I am conducting an analysis where I follow entire cohorts over time, looking at them once when they are 0-9 years old and again when they are 30-39 years old, 30 years later. I am using the decennial census, and only looking at people born in the US (bpl is one of the 50 states, District of Columbia, or “United States, n.s.”). I do this for cohorts that were 0-9 years old in 1940, 1950, 1960, 1970, and 1980.

I am using person weights (perwt) in my analysis, and as a check I compared the sum of the person weights of the child sample to those of the adult sample. In most cases the sum of adult weights is 3-4% lower–roughly one million fewer people–than the sum of child weights, which seems plausible if some people die before age 40.

However, when I look at the number of native-born children age 0-9 in 1940 I get a total population of 20,706,807, but in the 1970 census I calculate a population of 20,808,300 people age 30-39, about 100,000 more. Neither of these numbers includes people born in Alaska or Hawaii, which I dropped from both years because they were not part of the 1940 Census. For comparison, in the 1950 cohort there were 450,000 fewer people in the adult sample than the child sample. The declines in the other cohorts are larger still.

The 1940 census has more individual records in IPUMs than the 1970 one for this population, with 220,992 observations of US-born kids 0-9 in 1940 versus 208,083 observations US-born adults 30-39 in 1970. But about 1/4 of the 1940 records have person weights under 100 while all the 1970 records are weighted 100 exactly.

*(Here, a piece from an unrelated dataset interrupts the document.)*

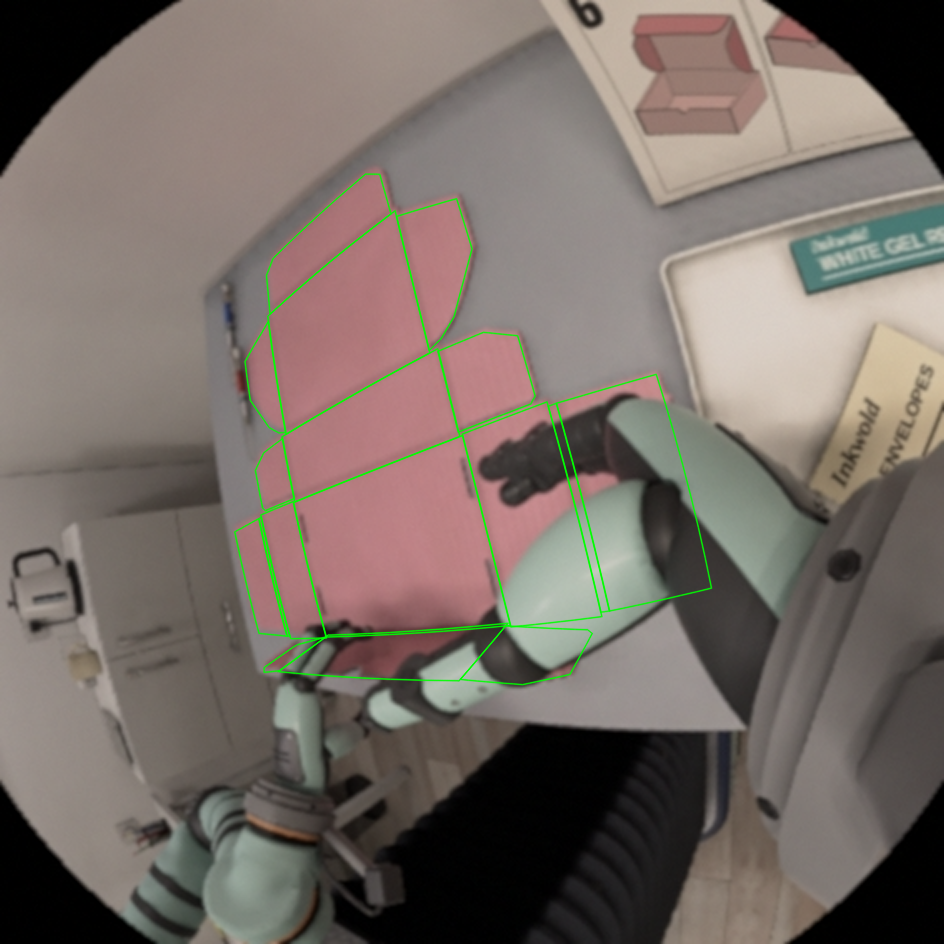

I would very much appreciate any thoughts on where this discrepancy might be originating and whether it is likely to be problematic for my analysis. Is there any legitimate reason why the US-born population in a given cohort might increase over time? Is it reasonable to follow cohorts over time in this way?

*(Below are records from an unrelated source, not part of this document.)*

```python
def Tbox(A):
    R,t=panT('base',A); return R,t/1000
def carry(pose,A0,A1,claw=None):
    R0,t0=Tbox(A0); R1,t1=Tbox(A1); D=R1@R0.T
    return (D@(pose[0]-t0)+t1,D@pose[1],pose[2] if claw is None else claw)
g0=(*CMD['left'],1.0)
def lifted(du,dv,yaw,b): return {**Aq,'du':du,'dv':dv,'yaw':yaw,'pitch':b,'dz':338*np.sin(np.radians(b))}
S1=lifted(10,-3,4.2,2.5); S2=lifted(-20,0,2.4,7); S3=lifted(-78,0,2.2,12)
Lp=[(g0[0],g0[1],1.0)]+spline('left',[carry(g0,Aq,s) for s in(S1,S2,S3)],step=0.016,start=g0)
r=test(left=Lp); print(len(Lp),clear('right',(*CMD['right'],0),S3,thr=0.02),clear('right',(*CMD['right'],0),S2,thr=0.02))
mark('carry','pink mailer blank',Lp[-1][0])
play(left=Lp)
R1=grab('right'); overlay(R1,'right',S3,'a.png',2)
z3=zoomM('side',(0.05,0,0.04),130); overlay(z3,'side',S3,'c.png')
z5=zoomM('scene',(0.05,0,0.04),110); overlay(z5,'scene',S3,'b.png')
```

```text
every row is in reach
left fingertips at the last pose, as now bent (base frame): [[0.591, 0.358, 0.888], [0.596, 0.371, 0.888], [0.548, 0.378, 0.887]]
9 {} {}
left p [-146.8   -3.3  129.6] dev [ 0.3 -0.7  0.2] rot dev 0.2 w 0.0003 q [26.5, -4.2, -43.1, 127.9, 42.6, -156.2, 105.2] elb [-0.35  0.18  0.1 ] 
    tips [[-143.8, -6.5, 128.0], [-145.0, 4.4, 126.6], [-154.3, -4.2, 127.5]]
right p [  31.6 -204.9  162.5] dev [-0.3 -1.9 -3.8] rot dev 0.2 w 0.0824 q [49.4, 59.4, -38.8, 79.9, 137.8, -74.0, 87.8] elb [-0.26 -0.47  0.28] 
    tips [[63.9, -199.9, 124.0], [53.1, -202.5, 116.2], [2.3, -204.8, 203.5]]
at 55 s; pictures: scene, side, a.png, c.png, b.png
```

IPUMS data matches the public use files provided by the Census Bureau. The weighted population in these files are the original census estimates; however, the Census Bureau’s Population Estimates Program (PEP) annually revises their official population estimates between decennial censuses. Since these revisions are not reflected in our static files, our absolute population figures contain noise that can obscure the real change from sample to sample.

Specifically in regards to your example, there was an unusually large upward revision by PEP to the 1940 under-one-year-old population (AGE=0). The discrepancy between the 1940 0-9 year old cohort and the corresponding 1970 30-39 year old population appears to be due to this original underestimate of AGE=0 persons in the 1940 Census, which was accounted for by the time of the AGE=30 population estimate in the 1970 Census. I recommend comparing our population estimates by age to the revised PEP estimates by age to help explain any other unexpected population changes you might encounter. If the population revisions are not in the anticipated direction, please email us at ipums@umn.edu to discuss further. You also might consider contacting the Census Bureau directly for more information or guidance about dealing with revisions to the population estimates.

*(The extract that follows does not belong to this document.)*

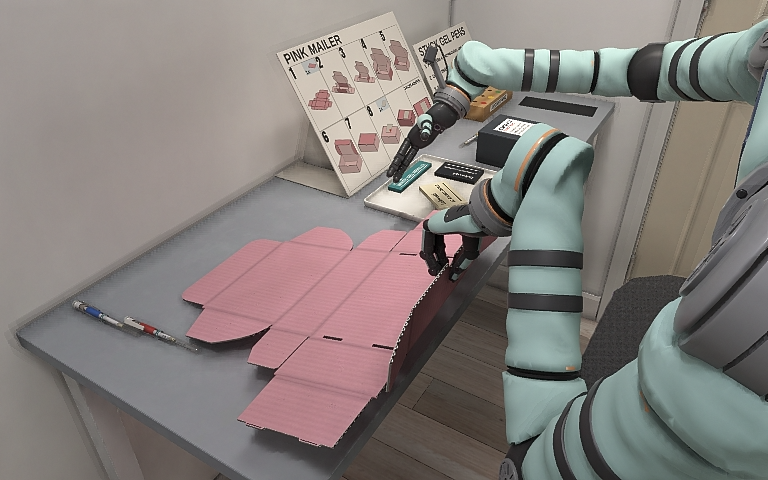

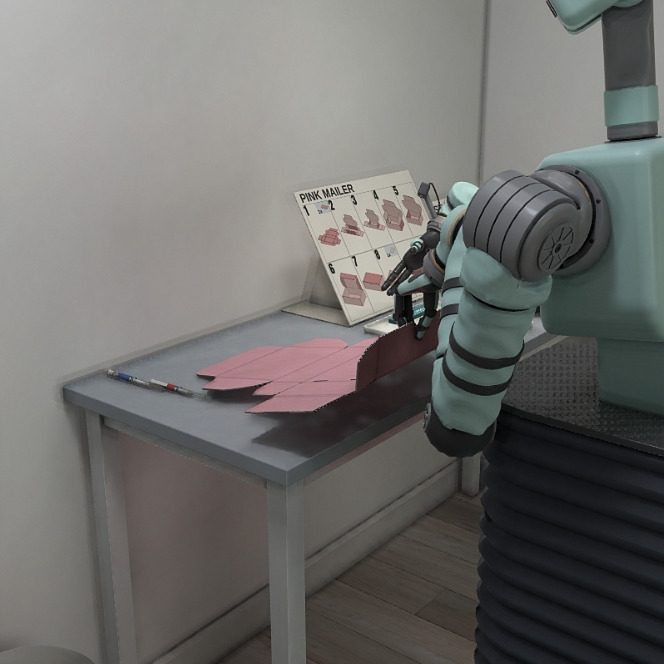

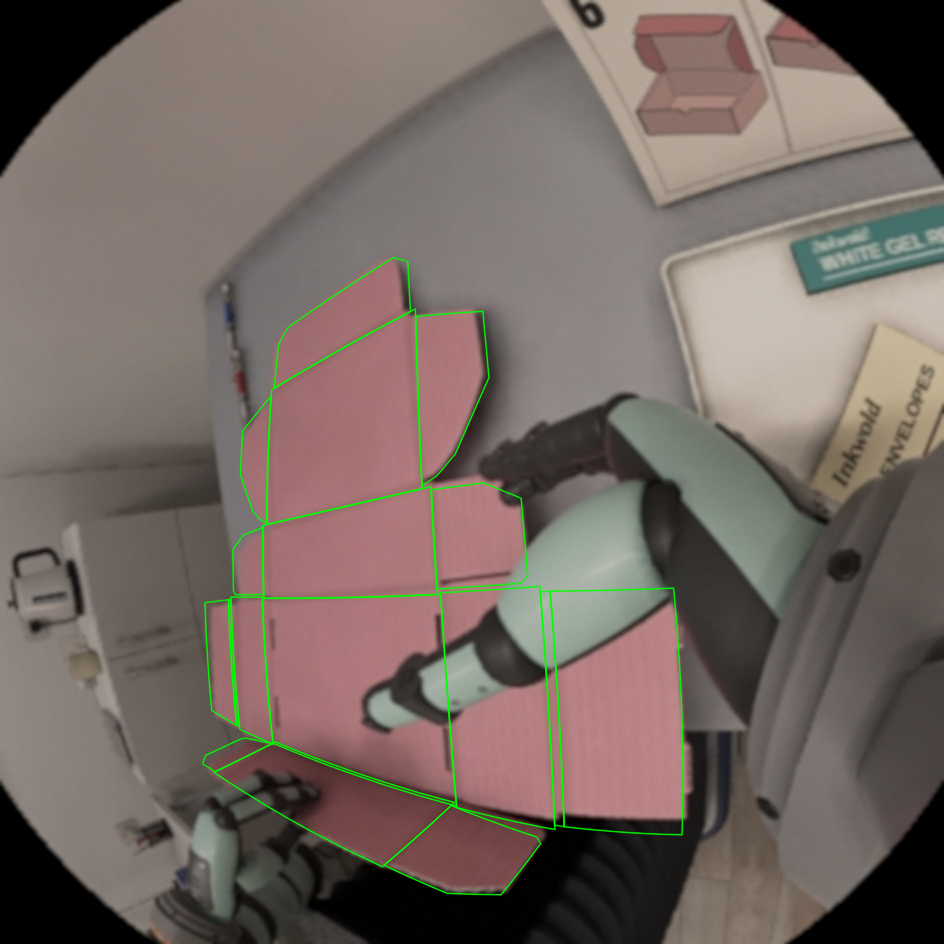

In general, the IPUMS samples should still be representative of the population when weights are properly applied. This means relative characteristics of the population can still be compared across time, e.g. % female, average income, % unemployed, etc. Since your sample is defined as native-born, you will be capturing snapshots in time of an approximately representative sample of each original “birth cohort” population, with the caveat that the cohort population can still lose persons to migration out of the country or death. It is up to the individual researcher to determine how, and if, to account for the impact of out-migration and death on how representative the sample is of the original birth cohort population. You also need to consider that large population revisions to a single age, e.g. AGE=0 in 1940, can reduce the degree to which the weighted sample is representative of the cohort in that census year. You might consider reweighting your data to account for this imbalance.

Hope this helps.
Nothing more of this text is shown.